Predictive variables for low functional strength
Correlation analysis was performed using the data from the previous analysis, and Fig. 4A and B show the results of the adjusted and partial correlation analyses, respectively. Correlation analysis showed that after correction for multiple testing, sports activity in minutes per week was inversely related to metabolic biomarkers and positively related to healthy lifestyle and to tryptophan intake. Sports activity was also related to Akkermansia, Alistipes, Bacteroides, Odoribacter, Oscillibacter, and Streptococcus. Absolute HGS in was more strongly related to sex, age, tryptophan intake, and the taxa Clostridium XIVa, Dialister, Escherichia.Shigella, Faecalibacterium and Parasutterella. Caffeine intake was inversely correlated with the ADII, Anaerostipes, and Flavonifractor and positively correlated with the Chao1 and InvSimpson indices. This was also true after adjusting for sex, age, and BMI.
Correlation plots showing (A) the correlations adjusted for multiple testing, and (B) the correlations adjusted for age, sex, and BMI between handgrip strength (HGS), sports activity, strength fitness groups, inflammatory and lifestyle parameters, and relative microbial abundance. Blue and red indicate positive and negative correlations, respectively.
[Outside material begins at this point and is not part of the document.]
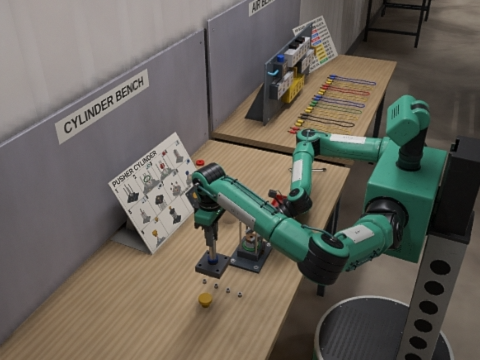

The color density and square size reflect the scale of the correlation significance cut-off points by *p ≤ 0.05, **p ≤ 0.01, ***p ≤ 0.001, and ****p ≤ 0.0001. CRP, C-reactive protein; IL-6, Interleukin 6; HLS, healthy lifestyle score; ADII, adapted dietary inflammatory index.
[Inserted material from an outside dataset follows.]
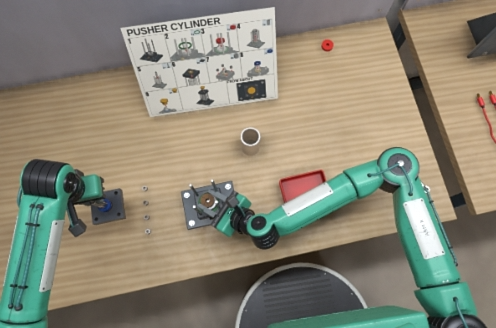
Supplementary Table S6 (in the Electronic Supplementary Material) presents the odds ratios (OR) with 95% confidence intervals (CI)) of the potential predictors of low functional strength using a multivariate binomial logistic regression model with functional strength groups. Significant predictors associated with an increase in the probability of low functional strength (LL) were age (OR (95% CI) 1.12 (1.08–1.17, p < 0.001)) and daytime sleep (OR (95% CI), 2.72 (1.51–5.42, p = 0.002)), whereas high HLS adherence reduced the risk of low functional strength (OR (95% CI) 0.18 (0.09–0.33, p < 0.001)). Supplementary Table S7 (in the Electronic Supplementary Material) presents the odds ratios of potential predictors, including microbiota, for the likelihood of having a low functional strength level and shows that the inclusion of the Chao1 and InvSimpson indices did not significantly change the previously mentioned confounders.